PostPosted: Fri Oct 12, 2018 7:01 pm    Post subject: New 997 Carrera 4 Owner - A few questions Reply with quote

Hello bye

I am new to 911's and have just picked up a 2008 911 Carrera 4 (Last of the Gen 1's).

Having bought it, I immediately took it for a service at a Porsche specialist and asked them to particularly look at the coolant system/water pump as this can be troublesome on these from what I read.

I got a list of items that were not factory perfect but seemingly most were suggested by the specialist as common to 911's and not worth changing unless it develops.

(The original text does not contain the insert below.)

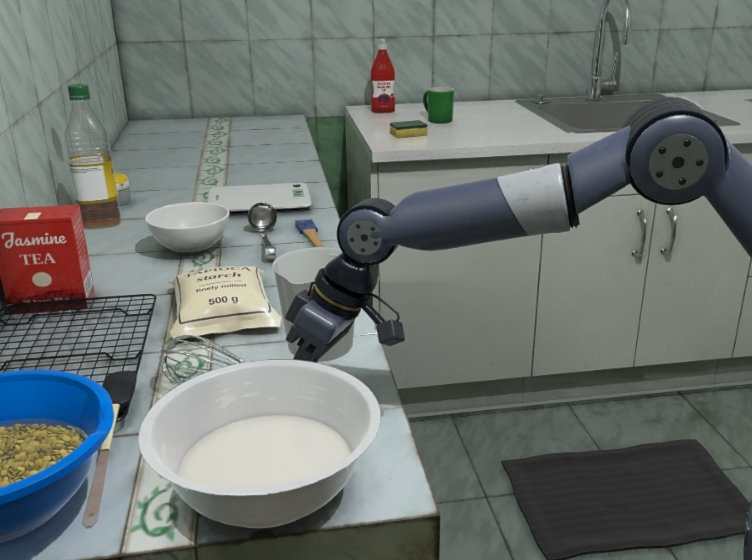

So I just wanted to get some thoughts on what was put out there:

1) Slight play in o/s steering arm, this appears to be the tie rod end. I am just thinking replace it
2) Front top mounts starting to perish - This sounds like it will be ok for a couple of years but if getting suspension work, get it done
3)"All usual exhaust fixings need to be replaced" - I am guessing these are all the nuts and bolts that fit into the joints/mounts? A precautionary warning in case they get seized in? For the sake of a few bolts get it done? What is the situation with this?
4) Slight play in waterpump - I think normal on a 50k car, but perhaps better to change now before it seizes on me. This was also the suggestion of the specialist
5) Slight weep back of gearbox/transfer case, front diff seals and RMS - I have been told all 997's do this, so don't bother with it as it will be back in 6 months !
6) Ignition coils cracked - Just replace them all with Beru parts?
7) The one that I am less certain of is "alloy coolant pipe o/s/f centre has a trace of coolant. It was suggested that this could wait and see how it develops i.e is there noticeable coolant loss. However I am thinking that it is better to get it sorted. Does anyone know exactly which pipe this is (a picture/link would be great !) and a view as to how challenging it will be to replace? It sound like the 'cross pipes' are the tricky ones and this isnt that?

Thoughts?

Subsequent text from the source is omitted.